On the other hand, I'm really not looking forward to app sizes ballooning even more – there's no reasonable way to share them across apps at least on iOS, and I can absolutely imagine random corporate apps to start including LLMs, just because it's possible.

onlyrealcuzzo · 3h ago
That sounds like a problem iOS will eventually deal with, as many apps are going to want this technology, and since Apple distributes apps - they aren't interested in the average app being 10x larger when they could solve the problem easily.

Though, I won't be surprised if they try to force devs to use their models for "privacy" (and not monopolistic reasons, of course).

lxgr · 2h ago
Given Apple's track record in dealing with the problem of ballooning app sizes, I'm not holding my breath. The incentives are just not aligned – Apple earns $$$ on each GB of extra storage users have to buy.
elpakal · 19m ago
I don't know how true your comment is about them earning money on each GB, but if you're interested in app size analysis on iOS I made this for that reason https://dotipa.app.

I occasionally post decompositions of public .ipa's on the App Store, and I'm looking forward to seeing how these change over the next year.

bilbo0s · 1h ago
I was thinking that the entire time I read HN User onlyrealcuzzo's comment.

Why, on Earth, would Apple ever want to solve the problem of Apps taking up more space? That's just not good business. Way better business right now to put R&D into increased memory access speeds.

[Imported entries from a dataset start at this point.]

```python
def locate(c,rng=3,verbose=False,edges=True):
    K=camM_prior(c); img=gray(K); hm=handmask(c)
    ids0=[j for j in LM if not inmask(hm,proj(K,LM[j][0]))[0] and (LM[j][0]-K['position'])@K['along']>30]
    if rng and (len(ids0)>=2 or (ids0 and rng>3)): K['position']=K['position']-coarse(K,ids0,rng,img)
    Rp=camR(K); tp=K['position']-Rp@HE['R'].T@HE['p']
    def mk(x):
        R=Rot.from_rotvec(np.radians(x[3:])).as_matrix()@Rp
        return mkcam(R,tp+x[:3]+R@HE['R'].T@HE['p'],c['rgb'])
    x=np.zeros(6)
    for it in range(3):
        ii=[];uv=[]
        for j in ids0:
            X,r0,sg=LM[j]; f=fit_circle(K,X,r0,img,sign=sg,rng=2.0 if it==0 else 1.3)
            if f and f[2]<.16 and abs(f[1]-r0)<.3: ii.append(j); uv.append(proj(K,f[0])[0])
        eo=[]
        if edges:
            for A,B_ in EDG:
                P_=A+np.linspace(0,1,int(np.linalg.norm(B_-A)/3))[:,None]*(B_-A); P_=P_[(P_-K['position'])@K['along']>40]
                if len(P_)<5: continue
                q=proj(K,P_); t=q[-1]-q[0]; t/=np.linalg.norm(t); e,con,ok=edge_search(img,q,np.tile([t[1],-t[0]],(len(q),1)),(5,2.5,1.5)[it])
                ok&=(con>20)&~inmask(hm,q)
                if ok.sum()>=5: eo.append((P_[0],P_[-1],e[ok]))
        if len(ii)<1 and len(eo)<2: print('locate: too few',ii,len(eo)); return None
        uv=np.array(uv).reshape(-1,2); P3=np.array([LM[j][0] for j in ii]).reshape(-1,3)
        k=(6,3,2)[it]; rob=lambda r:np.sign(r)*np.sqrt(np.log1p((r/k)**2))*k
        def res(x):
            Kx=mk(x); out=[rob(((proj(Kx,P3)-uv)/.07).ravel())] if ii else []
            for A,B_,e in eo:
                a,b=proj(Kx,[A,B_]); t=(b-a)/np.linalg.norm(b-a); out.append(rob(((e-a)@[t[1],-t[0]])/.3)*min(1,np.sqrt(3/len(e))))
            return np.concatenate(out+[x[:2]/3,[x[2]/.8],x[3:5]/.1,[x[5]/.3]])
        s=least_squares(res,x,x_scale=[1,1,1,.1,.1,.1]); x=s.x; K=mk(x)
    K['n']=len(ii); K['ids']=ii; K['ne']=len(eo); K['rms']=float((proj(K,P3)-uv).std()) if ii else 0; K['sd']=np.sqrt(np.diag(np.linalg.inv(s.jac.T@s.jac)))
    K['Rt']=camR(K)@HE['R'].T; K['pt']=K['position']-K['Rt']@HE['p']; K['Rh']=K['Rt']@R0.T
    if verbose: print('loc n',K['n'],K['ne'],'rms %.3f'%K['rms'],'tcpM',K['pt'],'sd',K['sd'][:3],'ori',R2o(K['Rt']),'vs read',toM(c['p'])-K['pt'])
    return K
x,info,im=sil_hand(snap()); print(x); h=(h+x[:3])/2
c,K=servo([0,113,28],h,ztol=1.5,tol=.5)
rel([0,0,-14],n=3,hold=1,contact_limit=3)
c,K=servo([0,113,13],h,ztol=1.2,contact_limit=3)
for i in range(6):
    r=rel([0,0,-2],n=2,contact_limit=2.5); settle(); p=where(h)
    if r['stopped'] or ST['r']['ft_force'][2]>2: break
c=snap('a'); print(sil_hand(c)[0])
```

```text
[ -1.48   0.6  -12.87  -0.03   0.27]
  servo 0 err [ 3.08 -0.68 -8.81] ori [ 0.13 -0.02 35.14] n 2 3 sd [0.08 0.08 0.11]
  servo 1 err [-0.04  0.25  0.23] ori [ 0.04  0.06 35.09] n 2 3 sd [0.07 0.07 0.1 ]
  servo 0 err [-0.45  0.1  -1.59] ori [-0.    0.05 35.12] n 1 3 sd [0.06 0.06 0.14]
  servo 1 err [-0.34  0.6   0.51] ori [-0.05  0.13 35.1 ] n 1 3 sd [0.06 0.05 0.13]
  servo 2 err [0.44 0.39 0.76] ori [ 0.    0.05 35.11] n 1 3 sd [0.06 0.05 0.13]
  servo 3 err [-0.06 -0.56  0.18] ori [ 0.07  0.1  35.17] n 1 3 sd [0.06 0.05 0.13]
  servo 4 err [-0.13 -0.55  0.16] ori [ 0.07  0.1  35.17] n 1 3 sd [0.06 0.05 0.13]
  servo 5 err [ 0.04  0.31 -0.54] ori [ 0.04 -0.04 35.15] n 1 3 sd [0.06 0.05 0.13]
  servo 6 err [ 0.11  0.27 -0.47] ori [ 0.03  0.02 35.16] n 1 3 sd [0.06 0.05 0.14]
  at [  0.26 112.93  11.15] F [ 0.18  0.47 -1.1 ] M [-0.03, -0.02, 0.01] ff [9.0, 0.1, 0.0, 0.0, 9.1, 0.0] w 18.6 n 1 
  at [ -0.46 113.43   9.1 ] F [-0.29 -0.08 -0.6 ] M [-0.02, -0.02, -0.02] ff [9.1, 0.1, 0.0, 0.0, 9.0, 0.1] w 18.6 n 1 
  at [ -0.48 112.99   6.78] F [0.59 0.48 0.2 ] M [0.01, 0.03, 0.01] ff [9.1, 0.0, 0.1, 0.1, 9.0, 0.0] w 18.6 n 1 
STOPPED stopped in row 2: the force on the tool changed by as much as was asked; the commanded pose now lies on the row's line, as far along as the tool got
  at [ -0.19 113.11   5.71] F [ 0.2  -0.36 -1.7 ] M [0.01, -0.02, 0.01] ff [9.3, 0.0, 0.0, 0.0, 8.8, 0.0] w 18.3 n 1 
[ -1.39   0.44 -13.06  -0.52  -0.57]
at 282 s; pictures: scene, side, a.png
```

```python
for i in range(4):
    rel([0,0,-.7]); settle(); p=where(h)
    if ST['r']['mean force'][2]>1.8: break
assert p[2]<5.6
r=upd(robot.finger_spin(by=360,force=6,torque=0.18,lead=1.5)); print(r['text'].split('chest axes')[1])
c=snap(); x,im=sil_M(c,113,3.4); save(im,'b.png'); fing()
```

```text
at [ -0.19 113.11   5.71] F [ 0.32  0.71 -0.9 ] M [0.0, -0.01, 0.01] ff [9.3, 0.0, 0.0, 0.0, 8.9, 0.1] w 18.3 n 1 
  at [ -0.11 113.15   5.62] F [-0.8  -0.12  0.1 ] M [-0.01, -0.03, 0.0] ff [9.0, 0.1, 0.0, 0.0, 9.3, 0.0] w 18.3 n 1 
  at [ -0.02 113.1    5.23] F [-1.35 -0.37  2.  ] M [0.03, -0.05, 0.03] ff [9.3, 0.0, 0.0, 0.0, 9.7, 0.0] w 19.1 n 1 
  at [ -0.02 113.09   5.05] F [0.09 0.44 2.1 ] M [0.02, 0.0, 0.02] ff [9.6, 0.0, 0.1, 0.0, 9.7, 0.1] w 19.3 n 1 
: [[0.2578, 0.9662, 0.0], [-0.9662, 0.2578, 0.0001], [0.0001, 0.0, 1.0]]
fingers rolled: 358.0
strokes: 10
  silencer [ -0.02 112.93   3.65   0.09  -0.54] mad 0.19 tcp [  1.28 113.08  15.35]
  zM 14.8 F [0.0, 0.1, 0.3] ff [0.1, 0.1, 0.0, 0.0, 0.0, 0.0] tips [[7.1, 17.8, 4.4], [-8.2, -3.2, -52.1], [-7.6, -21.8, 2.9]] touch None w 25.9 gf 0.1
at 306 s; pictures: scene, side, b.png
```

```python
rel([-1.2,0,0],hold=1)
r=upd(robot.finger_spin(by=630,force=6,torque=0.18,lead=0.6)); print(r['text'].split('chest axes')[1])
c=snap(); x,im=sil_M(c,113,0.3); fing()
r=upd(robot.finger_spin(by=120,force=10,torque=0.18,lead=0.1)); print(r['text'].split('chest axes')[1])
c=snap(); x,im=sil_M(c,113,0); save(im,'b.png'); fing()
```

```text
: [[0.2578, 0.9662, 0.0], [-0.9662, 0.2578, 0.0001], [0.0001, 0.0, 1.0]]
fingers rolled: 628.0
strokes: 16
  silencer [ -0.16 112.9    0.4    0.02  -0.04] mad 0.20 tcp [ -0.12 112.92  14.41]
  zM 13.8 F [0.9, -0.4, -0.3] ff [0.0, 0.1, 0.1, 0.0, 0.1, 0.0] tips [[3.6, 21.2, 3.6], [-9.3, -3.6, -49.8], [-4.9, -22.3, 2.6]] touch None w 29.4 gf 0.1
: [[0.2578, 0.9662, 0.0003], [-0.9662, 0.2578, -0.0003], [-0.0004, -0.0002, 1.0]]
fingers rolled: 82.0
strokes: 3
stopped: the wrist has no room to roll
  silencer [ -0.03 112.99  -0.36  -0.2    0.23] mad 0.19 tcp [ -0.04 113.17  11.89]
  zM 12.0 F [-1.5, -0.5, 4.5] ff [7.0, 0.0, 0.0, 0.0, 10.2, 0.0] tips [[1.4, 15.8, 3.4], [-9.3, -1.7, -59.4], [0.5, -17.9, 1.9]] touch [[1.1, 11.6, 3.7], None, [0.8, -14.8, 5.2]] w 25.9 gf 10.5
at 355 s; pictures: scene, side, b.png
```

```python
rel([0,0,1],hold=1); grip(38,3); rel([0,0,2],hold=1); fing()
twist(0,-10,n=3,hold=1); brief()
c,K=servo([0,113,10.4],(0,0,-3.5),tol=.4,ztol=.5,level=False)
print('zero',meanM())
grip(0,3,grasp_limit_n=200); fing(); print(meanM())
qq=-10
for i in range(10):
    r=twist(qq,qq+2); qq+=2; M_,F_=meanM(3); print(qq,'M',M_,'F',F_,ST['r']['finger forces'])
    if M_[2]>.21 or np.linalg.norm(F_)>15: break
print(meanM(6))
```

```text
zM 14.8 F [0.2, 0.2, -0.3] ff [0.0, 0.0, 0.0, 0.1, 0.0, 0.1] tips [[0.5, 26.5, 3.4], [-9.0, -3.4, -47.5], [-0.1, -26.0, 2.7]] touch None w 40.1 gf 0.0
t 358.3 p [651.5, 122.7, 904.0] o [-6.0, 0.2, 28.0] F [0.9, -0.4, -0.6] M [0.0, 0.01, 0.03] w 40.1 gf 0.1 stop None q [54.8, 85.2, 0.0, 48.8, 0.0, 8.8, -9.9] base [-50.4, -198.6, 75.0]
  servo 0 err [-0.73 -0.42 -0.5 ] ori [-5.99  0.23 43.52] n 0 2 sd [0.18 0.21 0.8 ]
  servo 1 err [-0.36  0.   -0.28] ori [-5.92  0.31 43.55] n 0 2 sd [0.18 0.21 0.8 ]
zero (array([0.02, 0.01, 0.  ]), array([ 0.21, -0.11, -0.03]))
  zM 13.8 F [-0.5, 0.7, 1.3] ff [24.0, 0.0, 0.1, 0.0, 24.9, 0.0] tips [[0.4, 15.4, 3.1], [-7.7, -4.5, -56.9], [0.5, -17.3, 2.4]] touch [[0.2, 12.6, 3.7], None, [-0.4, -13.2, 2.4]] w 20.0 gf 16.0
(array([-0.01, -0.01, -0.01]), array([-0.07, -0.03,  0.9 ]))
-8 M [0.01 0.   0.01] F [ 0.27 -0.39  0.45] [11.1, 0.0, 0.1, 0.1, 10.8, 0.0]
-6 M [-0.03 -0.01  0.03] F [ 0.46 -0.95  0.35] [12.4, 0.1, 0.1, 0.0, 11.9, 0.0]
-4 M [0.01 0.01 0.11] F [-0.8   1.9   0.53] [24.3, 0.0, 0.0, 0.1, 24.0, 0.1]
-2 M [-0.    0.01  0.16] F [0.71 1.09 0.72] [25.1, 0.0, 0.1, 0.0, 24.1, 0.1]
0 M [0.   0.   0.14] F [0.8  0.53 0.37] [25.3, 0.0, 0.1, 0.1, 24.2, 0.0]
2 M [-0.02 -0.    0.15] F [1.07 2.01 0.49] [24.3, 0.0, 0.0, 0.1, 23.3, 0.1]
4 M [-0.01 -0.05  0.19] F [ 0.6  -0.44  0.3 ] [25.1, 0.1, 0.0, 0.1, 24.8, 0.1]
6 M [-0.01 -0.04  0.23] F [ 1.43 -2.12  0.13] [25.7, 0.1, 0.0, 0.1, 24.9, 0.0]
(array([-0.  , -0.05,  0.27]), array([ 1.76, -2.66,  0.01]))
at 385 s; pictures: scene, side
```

Apple would need to have a different business model entirely for them to have a business case for fixing this. They may fix it because they just want to help out they AI guys? Maybe in the future they're getting money from the AI guys or something? So fixing it starts to make a lot of sense.

But all other things being equal, the money for Apple is in this not being fixed.

adityakusupati · 1h ago
MatFormer enables pareto-optimal elasticity during inference time -- so free models between E2B and E4B as and when we need it!
cmcconomy · 2h ago
I'd love to see this deployable to edge that have a Google Coral TPU
nharada · 2h ago
Has Google continued releasing new versions of Coral? Seems like a new version with the latest TPU and enough memory specifically to support this model would be awesome for devs
mattlondon · 2h ago
I looked into this recently. Looks like it's a "no".

However there are now alternatives like the official RPi AI Hat that has between about 3x to 6x the TOPs (4 for Coral Vs 13/26 for RPi depending on model) so there is that. 20 TOPs on a RPi 5 - complete with nice vertically integrated camera etc - is quite interesting.

turnsout · 2h ago
Is this model & architecture compatible with llama.cpp and friends?